I was recently browsing through the web, checking out google and yahoo and having a great time looking up the term "custody evaluations". There's all sorts of information out there regarding custody evaluations--condemnation of the evaluations, advise on how to beat them, suggestions for making a good impression if you undergo one.
I can still recall the day when I sat with my former (eventually fired) attorney and discussed the custody evaluation. What interests me now is the fact that I was never informed that I actually didn't have to have a custody evaluation. I know many couples who dispute custody and yet do not follow through with a custody evaluation. Why didn't I think of that? Like many, I just did what my lawyer told me to do.
Anyway, I was just reviewing a brief summary of what a custody evaluation is and how it is conducted on the website for CT Legal Aid. It was a really nice overview full of great advice and sensible commentary. But there was one, really, really, really, important fact that they didn't include. When a mental health provider conducts a forensic custody evaluation ordered by the Court, the resulting study is not in any way confidential. So if you and your family are the subject of a forensic custody evaluation, you do not have the right to confidentiality or the right to privacy guaranteed by the constitution. In essence, you waive those rights.
Now, before you go ahead and agree to a custody evaluation, if you have the choice--some people don't have the freedom to choose as I did--think about that. I don't know about the custody evaluations carried out by family relations. Since there isn't a whole lot of money available there, those evaluations are probably pretty short and limited in scope. However, if you are talking about a private custody evaluation, these can be pretty lengthy--mine was almost forty pages long and single spaced--and detailed.
Mine included a complete biography of both my ex husband and me, including very intimate information which I would never want public. It discussed each of our children and their particular challenges and talked about our parental relationships with them.
It made statements about my ex husband's attitude towards them which I would never want them to know, or which I would have liked to have revealed to them myself if it became the subject of discussion when they became adults. So that opportunity was taken out of my hands.

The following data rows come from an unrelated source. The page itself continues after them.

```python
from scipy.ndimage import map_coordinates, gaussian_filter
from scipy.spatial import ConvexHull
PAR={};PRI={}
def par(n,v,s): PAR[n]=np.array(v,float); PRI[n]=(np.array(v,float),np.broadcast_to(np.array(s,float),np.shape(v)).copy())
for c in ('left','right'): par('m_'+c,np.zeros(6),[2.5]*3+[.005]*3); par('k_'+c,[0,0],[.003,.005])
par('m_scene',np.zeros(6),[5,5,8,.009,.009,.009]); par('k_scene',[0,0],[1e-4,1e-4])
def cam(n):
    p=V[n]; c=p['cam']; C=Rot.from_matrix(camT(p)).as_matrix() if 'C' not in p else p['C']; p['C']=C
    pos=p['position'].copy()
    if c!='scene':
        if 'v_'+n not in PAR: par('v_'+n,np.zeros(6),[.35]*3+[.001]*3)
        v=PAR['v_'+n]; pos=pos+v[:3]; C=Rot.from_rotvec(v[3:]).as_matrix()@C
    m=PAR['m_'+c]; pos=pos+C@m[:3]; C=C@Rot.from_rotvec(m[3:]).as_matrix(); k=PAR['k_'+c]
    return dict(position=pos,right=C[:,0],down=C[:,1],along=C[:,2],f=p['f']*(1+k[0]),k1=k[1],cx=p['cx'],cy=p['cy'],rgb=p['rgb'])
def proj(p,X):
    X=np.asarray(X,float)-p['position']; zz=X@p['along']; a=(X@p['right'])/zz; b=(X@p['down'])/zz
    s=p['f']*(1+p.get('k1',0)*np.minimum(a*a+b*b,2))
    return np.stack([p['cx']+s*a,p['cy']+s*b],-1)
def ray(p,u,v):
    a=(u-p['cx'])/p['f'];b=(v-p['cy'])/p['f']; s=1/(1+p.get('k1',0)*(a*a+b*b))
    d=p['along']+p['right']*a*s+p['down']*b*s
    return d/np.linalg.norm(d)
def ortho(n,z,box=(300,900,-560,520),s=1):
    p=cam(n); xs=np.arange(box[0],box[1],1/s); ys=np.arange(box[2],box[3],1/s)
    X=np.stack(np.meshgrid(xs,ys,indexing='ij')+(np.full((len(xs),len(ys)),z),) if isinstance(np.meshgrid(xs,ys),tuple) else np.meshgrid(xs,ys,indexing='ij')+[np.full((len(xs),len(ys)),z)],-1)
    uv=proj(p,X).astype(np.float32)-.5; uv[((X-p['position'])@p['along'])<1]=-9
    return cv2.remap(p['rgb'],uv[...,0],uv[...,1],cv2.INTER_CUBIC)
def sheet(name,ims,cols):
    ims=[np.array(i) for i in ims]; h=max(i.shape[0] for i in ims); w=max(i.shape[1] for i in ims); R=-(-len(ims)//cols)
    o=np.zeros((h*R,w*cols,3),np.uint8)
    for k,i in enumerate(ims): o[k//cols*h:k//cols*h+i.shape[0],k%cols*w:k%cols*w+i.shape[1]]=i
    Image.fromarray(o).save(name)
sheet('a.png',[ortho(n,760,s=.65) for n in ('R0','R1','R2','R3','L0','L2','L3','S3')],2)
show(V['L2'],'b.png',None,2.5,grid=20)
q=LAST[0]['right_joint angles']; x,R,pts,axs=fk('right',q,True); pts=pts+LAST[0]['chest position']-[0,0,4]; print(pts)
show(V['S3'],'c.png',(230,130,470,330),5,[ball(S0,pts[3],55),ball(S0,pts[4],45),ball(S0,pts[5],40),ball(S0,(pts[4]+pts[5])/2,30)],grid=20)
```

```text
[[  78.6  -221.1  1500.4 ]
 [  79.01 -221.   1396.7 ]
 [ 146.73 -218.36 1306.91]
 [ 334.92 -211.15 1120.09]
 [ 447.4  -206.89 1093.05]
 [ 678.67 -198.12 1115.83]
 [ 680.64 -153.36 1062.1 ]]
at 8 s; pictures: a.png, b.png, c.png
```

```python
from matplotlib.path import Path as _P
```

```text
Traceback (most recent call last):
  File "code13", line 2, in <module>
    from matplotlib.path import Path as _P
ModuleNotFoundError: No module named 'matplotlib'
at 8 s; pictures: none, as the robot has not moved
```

The report included teacher's comments about my children which I would never wish them to find out, comments that could be quite hurtful, particularlly since they were not true.
It also included quotations from the results of psychological reports conducted on each of us combined with the psychiatrist's personal take on those results.
The report overall was small minded, mean spirited, derogatory and humiliating and all of it was fully available to the public for anyone to read because, again, you have no right to privacy, no right to confidentiality when you agree to a custody evaluation.
Tell me, did you know that when you agreed to YOUR custody evaluation? Did anyone tell you about that? They sure didn't tell me! Where is it written? How would you know?
This means that if the judge chooses to use extensive quotations from that custody evaluation in his Memorandum of Decision in your case, they are then made available to everyone in the world if it ends up being posted on the internet, which it very likely will, if you have a high conflict divorce case.
And the justification for that? Well, we need to maintain transparency within the judicial system. God forbid we have any opacity or anything, particularly when there are children involved whom you might want to protect.
One way to protect yourself in this situation is to keep the damn thing out of your file and off the record by mediating a custody agreement rather than taking it to trial. The other option is to request that the Judge seal the report so that the public is not allowed access to it when they look at the file. The only limitation there is that any judge can still browse through the custody evaluation when he is adjudicating any other post judgment issues that arise.
It's a bummer folks. But don't think that the Court sympathizes with you on this issue. When I brought it up, the judge said, "That's what you agree to when you enter into a custody battle." Of course, as so many women know who are victims of domestic violence, that statement is totally wrong for all sorts of reasons. Be that as it may, be warned.